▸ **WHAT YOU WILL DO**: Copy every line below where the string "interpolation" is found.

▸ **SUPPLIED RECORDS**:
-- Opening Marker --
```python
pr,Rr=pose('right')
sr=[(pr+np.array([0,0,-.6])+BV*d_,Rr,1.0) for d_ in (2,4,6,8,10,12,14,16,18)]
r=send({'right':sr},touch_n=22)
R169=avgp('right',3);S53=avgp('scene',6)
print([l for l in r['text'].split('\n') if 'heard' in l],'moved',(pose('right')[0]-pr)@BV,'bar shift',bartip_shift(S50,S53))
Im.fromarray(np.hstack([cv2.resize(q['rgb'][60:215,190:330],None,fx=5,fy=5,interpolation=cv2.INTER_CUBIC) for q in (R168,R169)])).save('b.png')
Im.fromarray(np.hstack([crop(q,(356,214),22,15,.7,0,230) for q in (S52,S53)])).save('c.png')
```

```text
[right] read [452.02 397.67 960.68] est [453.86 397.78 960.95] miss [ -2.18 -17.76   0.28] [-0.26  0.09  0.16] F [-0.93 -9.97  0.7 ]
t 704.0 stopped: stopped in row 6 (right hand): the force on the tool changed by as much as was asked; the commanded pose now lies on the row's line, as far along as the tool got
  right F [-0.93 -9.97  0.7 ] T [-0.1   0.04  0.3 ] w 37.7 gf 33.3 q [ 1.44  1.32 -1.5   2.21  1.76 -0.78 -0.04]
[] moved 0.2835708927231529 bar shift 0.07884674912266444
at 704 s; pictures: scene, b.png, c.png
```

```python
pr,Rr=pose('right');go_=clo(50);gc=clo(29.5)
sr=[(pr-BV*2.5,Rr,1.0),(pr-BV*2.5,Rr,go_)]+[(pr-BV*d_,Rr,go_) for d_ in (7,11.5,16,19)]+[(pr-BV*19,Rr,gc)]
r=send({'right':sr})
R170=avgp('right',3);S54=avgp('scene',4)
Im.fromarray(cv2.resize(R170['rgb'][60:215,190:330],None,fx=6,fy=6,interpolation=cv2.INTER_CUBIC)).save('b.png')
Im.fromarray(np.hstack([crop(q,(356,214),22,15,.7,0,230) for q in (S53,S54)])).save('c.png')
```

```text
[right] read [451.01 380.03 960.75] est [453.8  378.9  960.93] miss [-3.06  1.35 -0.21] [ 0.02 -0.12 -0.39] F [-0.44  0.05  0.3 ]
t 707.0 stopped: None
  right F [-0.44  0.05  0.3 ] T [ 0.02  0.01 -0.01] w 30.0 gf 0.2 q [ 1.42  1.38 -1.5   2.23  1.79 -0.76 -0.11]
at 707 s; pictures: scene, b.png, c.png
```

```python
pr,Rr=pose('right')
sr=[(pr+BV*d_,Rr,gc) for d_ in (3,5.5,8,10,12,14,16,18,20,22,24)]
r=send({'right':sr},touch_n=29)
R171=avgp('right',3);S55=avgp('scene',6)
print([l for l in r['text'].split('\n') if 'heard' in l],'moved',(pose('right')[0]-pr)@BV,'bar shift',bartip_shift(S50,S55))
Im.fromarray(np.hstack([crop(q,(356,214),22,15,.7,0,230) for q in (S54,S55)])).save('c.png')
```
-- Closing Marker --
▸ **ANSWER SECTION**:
Im.fromarray(np.hstack([cv2.resize(q['rgb'][60:215,190:330],None,fx=5,fy=5,interpolation=cv2.INTER_CUBIC) for q in (R168,R169)])).save('b.png')
Im.fromarray(cv2.resize(R170['rgb'][60:215,190:330],None,fx=6,fy=6,interpolation=cv2.INTER_CUBIC)).save('b.png')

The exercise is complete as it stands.